Lawyers for Myles King, a Black man accused of the 2021 murder of Marquis Simmons, argued that the messages prove that their client did not get a fair investigation.
“King moves to dismiss the charges against him on the basis that the lead investigator of his case held views so fundamentally racist and opposed to him as a black man that the entire investigation was tainted by the lead investigator’s bias,” his attorneys Rosemary and Nicole Scapicchio wrote in their motion, which was only recently unsealed. “No action save dismissal will be enough to clear that taint.”
King’s case is one of several that has been impacted by Proctor’s texts. The Norfolk District Attorney’s Office has said they are notifying defendants investigated by Proctor in all open and closed cases.
Proctor was fired by the Mass State Police after crude messages he sent about Karen Read while he was investigating her for the death of her late boyfriend Boston Police Officer John O’Keefe became public. After Read was acquitted last summer, she’s filed civil suits alleging misconduct by Proctor and the State Police which included other racist, sexist, and antisemitic messages Proctor sent.
The messages quoted in the motion to dismiss are from 2013 to 2023. In them, Proctor and his friends, including former Canton Police Officer Sean Goode, repeatedly use racial slurs to refer to Black people.
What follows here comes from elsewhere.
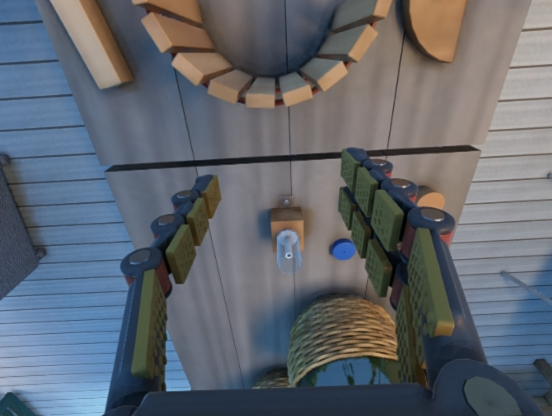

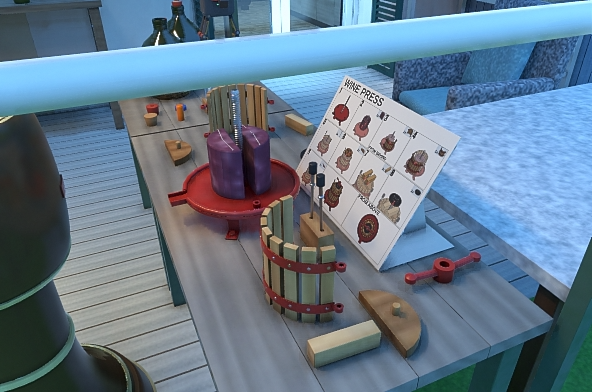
“2 park rangers stabbed in Boston Common… has to be the work of a (N-word),” Proctor wrote in one message.
In another, he said that he enjoyed a visit to a Newton movie theater and wouldn’t watch movies anywhere else, in part because the theater didn’t have any Black people, who he again referred to by a slur.
In these texts, slurs and racist texts are thrown into conversations about Nirvana, Dunkin Donuts orders and high school sports.
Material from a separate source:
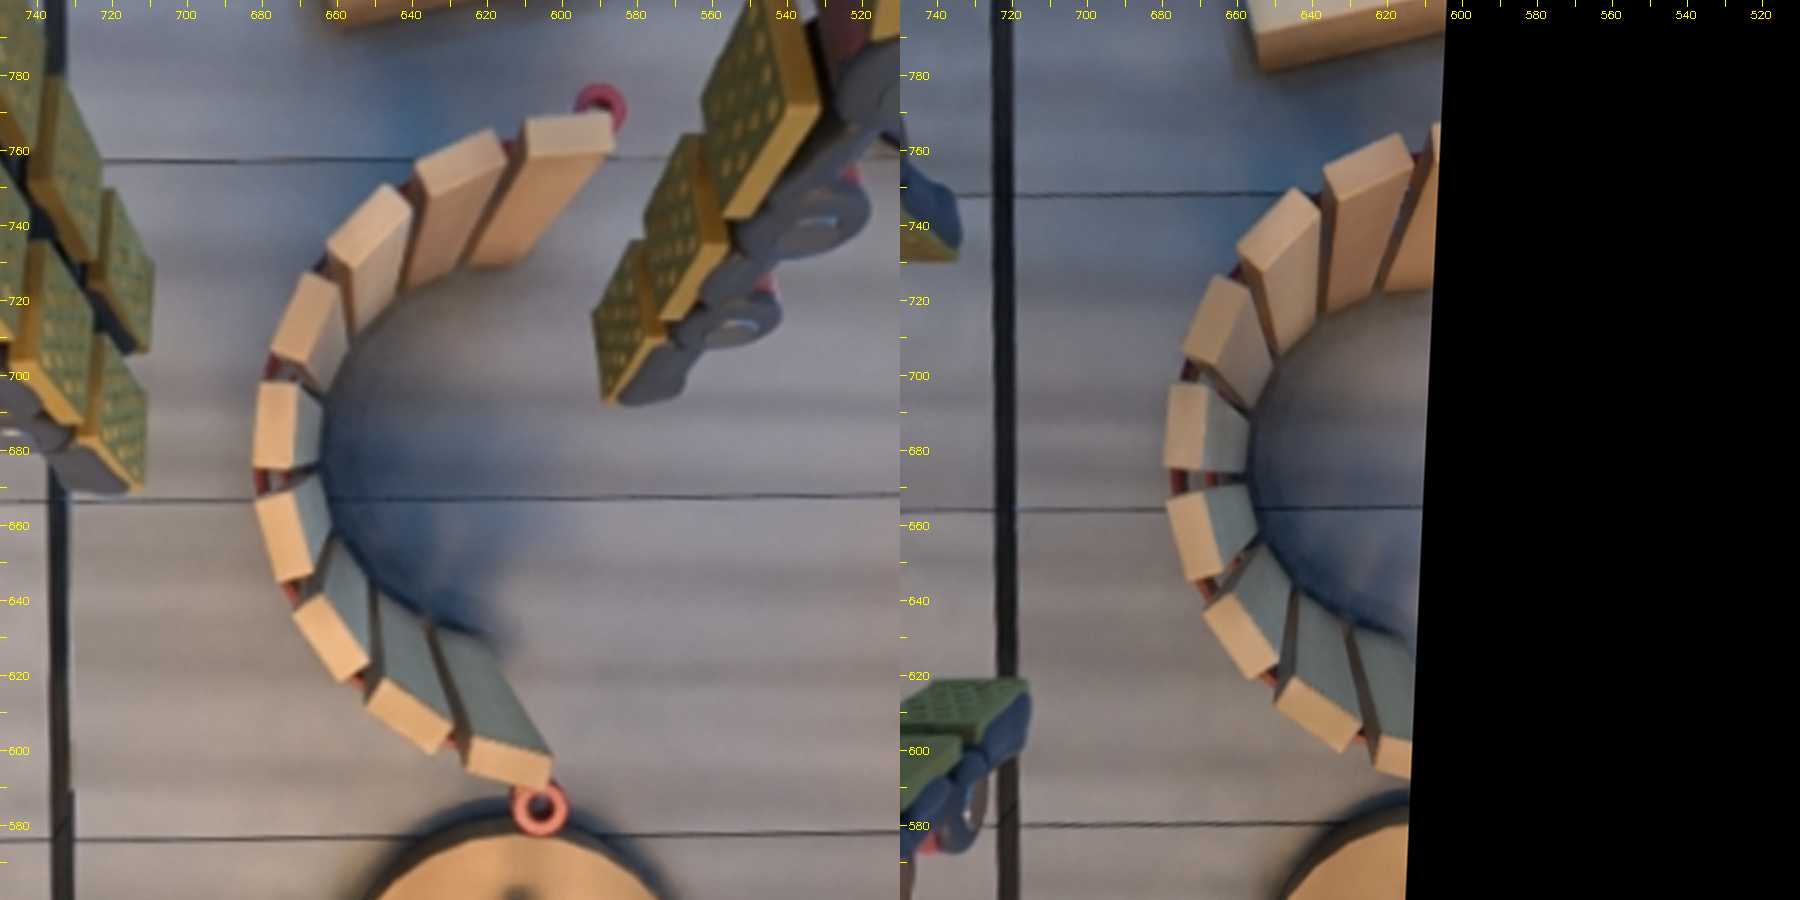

“Let’s get some horses and white sheets and burn a cross in the arboretum,” Proctor wrote in one text, seeming to refer to the Ku Klux Klan.
At one point, he writes to a friend that “we could use them (N-words) as dart boards.”
The friend replies, “I would love that. Perfect world.”
Then another person in the chat chimes in, “God can hear you two.”
In addition to the messages, the motion included photos from Proctor’s phone with racist jokes and overtones, like a picture of a Black child in a cage and an image of a jail captioned, “Why don’t black people get sunburnt? Because prisons are indoors.”
“These are only snippets of the derogatory language and offensive photographs that Proctor and his associates used,” King’s lawyers wrote in their motion.
They noted that Proctor was the lead investigator of King’s case and “had a hand in almost every aspect of the investigation.”
“As such, this entire investigation is flawed,” they wrote.
The lawyers referred to the investigation as a “modern-day lynching” and questioned how someone with explicitly racist views like Proctor could have investigated King, a Black man, fairly.
“This was not a search for truth,” they wrote.
Attached to the motion is a paper titled, “Biased and Biasing: The Hidden Bias Cascade and Bias Snow Ball Effects.”
The attorneys mentioned that Proctor was sending some of the messages amidst the investigation into King, giving the example of an exchange where a friend texted Proctor that, “Going from Cam Newton to Mac Jones is like driving through Mattapan Square and entering Milton.”
Proctor replied, “That’s great… accurate.”
They also argued that Proctor relied more heavily on evidence he received from white witnesses in the case and asked that an evidentiary hearing be held to dive deeper into Proctor’s potential misconduct.
Prosecutors plan to present evidence, referred to in the motion as the “fruits of Proctor’s racist investigation,” without calling the former investigator to the stand.
The defense argued that because the Commonwealth will not call Proctor as a witness, even if King calls him, Proctor can claim Fifth Amendment protections, making it so “the Commonwealth will have effectively immunized its own racist lead investigator from any meaningful cross-examination.”
They asked that if the case against King isn’t dismissed because of prejudice, it should be dismissed to discourage future misconduct, writing, “The message currently being sent is that it is acceptable to be a police officer and to hold beliefs that black people are animals responsible for all crime.”
King had been released on bail last year but is back in jail after being arrested by federal law enforcement for allegedly dealing drugs during pretrial release.